These shortages did little to halt the pace of construction, but did lead to consequences just now becoming apparent. To alleviate a dearth in gypsum wallboard supply, builders turned to alternative sources. It’s estimated that 100,000 homes in twenty states were built with toxic wallboard imported from China which must be replaced (I’ll cover this issue in a follow-up post). According to National Underwriter, an insurance industry publication, rectifying the situation could cost $15 to $25 billion – which includes material exchange, legal fees, and health impacts.

What will happen when natural resource supply cannot keep pace with demand? Or worse, when supply is dramatically reduced or extinguished? As mentioned in the previous blog post, if a resource becomes too scarce and expensive, incentive is created to seek abundant alternatives. But what happens when the alternatives are toxic, like the Chinese gypsum wallboard? What if the most abundant replacements are worse than the original material or product being substituted? These conditions may have been coincidence, once in a lifetime, and/or unlikely to repeat. But they demonstrate how sensitive and vulnerable the construction industry is to resource supply changes. Attempts to adapt were slow and, in some cases, dangerous.

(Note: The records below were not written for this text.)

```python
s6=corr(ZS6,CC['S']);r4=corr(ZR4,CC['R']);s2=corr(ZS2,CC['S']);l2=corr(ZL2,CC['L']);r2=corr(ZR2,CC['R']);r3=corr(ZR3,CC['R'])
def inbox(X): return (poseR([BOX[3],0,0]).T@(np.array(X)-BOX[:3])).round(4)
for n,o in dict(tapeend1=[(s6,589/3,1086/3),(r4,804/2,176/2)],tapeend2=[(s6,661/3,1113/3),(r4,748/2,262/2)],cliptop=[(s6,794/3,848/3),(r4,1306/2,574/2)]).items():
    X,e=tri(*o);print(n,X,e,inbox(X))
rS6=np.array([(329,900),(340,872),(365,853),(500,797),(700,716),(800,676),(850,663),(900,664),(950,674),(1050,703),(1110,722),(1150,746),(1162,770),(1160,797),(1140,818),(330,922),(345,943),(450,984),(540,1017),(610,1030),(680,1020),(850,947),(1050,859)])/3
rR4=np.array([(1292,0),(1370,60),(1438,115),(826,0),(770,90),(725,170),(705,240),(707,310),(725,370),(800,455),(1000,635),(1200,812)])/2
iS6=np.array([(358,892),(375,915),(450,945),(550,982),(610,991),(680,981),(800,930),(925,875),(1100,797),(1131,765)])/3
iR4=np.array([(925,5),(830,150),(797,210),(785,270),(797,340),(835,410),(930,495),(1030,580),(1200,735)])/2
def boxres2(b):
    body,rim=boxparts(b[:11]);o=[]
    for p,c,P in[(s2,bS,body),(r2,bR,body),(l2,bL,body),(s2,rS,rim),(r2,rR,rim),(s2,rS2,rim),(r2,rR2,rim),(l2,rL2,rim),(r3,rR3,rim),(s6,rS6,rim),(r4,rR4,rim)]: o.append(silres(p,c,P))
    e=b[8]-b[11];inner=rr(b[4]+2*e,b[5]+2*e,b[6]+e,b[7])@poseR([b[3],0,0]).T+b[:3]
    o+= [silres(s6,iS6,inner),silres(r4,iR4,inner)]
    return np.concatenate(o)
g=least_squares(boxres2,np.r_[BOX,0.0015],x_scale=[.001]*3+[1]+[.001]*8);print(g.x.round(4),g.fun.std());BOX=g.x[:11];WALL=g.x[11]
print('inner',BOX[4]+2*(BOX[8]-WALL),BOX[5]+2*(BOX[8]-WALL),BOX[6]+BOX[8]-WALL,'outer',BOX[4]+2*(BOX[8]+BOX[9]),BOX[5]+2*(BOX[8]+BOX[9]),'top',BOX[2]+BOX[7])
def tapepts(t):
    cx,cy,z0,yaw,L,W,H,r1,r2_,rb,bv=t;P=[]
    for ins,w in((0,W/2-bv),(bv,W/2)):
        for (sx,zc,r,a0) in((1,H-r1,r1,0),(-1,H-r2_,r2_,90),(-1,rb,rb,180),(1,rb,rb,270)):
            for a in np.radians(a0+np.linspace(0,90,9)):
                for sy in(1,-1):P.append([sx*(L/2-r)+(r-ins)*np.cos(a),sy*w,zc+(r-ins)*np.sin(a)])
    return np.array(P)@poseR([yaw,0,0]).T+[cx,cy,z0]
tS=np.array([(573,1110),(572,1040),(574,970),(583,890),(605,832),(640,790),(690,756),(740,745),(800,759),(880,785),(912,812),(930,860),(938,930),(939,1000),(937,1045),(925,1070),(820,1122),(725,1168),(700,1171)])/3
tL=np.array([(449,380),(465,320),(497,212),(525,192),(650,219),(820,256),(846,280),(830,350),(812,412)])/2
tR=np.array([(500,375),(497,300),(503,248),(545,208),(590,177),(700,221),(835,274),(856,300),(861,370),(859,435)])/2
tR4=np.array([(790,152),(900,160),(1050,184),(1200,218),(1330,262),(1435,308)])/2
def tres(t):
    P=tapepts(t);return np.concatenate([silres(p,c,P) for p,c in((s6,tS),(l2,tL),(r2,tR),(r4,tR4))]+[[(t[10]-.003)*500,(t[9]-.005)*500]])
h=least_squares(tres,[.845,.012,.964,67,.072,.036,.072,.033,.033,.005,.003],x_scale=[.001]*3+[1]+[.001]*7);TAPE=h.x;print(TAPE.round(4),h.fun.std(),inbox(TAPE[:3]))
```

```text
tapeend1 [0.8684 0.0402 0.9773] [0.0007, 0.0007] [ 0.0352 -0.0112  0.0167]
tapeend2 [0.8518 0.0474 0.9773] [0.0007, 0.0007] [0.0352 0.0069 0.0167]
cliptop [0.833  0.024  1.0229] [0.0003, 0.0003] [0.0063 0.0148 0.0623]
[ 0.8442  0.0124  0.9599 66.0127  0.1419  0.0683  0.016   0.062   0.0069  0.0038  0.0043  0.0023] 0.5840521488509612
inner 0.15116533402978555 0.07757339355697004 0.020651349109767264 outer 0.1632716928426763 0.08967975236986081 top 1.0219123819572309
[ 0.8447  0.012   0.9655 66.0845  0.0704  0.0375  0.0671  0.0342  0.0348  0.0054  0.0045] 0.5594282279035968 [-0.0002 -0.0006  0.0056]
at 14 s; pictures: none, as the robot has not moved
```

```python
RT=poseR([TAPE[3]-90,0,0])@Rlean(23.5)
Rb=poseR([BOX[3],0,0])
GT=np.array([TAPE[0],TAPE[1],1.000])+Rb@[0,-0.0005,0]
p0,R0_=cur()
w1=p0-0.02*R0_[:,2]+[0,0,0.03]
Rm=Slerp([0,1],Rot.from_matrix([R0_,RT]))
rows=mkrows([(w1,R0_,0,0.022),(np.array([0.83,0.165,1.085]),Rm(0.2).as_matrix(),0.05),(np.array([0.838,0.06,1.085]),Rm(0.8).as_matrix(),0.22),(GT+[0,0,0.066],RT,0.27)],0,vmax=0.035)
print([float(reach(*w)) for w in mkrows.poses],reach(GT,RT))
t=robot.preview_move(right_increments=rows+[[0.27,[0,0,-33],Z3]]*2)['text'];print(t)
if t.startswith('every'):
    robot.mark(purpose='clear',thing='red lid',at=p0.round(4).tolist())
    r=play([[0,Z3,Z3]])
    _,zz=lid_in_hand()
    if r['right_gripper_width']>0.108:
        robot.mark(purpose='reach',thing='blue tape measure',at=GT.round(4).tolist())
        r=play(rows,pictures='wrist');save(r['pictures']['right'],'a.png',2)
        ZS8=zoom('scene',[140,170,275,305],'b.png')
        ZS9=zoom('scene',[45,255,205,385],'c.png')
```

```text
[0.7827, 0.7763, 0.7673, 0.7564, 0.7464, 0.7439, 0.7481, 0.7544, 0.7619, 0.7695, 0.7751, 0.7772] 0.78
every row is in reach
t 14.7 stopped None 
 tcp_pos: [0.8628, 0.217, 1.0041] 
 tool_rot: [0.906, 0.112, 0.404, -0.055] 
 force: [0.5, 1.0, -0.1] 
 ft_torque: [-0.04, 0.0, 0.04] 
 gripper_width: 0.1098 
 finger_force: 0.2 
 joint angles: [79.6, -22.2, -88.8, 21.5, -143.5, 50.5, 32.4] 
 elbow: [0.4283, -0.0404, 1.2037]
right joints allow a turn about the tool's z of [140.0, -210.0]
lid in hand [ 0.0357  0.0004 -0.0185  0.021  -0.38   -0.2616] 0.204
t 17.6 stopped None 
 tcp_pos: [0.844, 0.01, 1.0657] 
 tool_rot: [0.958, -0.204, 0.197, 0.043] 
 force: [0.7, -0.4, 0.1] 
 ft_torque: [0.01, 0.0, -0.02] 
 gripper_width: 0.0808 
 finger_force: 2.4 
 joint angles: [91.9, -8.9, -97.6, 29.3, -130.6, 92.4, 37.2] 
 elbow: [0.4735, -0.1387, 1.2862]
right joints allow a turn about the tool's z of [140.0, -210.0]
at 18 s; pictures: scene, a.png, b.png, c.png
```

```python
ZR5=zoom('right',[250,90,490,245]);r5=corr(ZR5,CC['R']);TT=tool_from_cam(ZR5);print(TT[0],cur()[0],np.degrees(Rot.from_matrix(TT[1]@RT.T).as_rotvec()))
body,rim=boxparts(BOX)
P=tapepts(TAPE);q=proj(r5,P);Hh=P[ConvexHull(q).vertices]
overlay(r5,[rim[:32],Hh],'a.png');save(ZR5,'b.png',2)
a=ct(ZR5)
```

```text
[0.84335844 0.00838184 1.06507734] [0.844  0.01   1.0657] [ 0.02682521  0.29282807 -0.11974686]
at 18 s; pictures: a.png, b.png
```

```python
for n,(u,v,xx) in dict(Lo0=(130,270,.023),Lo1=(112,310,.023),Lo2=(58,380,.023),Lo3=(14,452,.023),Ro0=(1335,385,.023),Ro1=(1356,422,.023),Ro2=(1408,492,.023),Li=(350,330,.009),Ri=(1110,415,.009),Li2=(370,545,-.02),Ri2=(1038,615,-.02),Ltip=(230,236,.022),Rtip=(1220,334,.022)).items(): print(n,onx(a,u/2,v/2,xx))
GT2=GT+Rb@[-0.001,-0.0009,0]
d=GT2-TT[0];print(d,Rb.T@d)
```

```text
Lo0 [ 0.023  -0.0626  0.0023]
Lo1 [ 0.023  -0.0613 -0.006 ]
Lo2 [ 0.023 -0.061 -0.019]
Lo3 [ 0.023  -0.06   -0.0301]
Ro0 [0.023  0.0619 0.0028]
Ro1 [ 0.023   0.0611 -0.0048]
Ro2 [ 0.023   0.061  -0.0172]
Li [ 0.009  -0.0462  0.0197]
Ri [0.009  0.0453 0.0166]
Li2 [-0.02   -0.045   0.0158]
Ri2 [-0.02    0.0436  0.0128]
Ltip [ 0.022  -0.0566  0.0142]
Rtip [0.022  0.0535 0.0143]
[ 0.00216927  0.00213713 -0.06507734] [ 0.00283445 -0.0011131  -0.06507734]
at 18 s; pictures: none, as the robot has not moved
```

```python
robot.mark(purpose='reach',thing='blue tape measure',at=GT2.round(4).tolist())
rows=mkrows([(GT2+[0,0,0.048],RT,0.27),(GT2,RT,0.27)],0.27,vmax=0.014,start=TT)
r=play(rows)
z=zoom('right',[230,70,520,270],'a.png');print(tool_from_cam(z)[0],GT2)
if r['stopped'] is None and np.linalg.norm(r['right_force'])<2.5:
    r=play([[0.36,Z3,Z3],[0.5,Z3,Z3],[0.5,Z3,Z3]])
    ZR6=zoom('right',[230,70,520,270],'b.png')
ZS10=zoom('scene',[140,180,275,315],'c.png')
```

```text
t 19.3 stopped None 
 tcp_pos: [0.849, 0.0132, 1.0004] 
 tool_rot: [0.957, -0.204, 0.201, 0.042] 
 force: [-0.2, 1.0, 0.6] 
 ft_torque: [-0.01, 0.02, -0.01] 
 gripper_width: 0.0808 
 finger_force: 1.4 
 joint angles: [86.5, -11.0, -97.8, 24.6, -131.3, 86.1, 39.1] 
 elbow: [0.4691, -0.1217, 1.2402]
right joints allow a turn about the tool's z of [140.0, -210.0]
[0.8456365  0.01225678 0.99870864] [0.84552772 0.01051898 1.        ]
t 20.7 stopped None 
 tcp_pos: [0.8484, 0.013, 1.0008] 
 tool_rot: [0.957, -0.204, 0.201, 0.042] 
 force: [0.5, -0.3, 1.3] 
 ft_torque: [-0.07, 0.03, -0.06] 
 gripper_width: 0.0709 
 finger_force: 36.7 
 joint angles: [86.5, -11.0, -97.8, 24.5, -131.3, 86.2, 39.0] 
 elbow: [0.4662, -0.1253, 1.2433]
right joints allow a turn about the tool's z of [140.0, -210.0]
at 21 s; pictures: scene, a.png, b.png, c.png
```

In the US, natural resources have expired in the past. The American chestnut was at one time a very important timber species. It was a plentiful hardwood that grew faster than oak, was straight-grained, and highly resistant to decay. Early in the 1900s, the species was decimated when a fast-acting airborne bark fungus known as chestnut blight was accidentally introduced. Asian chestnut trees, which have evolved to be less susceptible to the blight, were imported to the Bronx Zoo carrying the fungus. Spreading at a rate of fifty miles each year, along with panic harvesting that may have accelerated the destruction, the blight wiped out a valuable timber product in fifty years. It’s estimated more than three billion trees were lost.

Today, no new American chestnut is available. There are less than one hundred adult trees remaining in its historical range, and another one thousand in parts of the country outside the historical range where the blight was less virulent. The wood was very versatile and often used to construct barns throughout Appalachia. Butternut, ash, and American elm are also at risk due to similar problems. Throughout the world, other timber species are endangered, threatened, or vulnerable, with names we’re probably all familiar with – African mahogany, teak, Brazilian cherry, wenge, redwood, western red cedar, cherry, and many more. There are dozens more not typically used in US building construction. I list all these examples to show how quickly natural events can occur to wipe out valuable resources. One hundred years later, the US population is three times what it was. Significantly greater demand on wood products combined with a natural calamity and far more aggressive harvesting practices means the US timber industry is at greater risk of rapid collapse.

Large scale drastic and permanent resource shortage is unlikely to occur in our lifetimes, but that’s no reason to discount preservation strategies which prolong access to and ensure stable supply of natural capital. Sustainable age design must consider two components when addressing resource preservation – extraction and waste. I’ll deal with waste issues in a later post. Extraction, as the word implies, is the removal of raw material from the environment and conversion into useful human purpose. There are two resource classifications for those extracted – renewable and non-renewable. Renewable resources are those where supply is continually replenished through natural processes – such as wood, water, and other plant life. Non-renewable resources have limited supply, were created through massive ancient geological processes, and no new supply is being generated – such as steel, oil, and stone.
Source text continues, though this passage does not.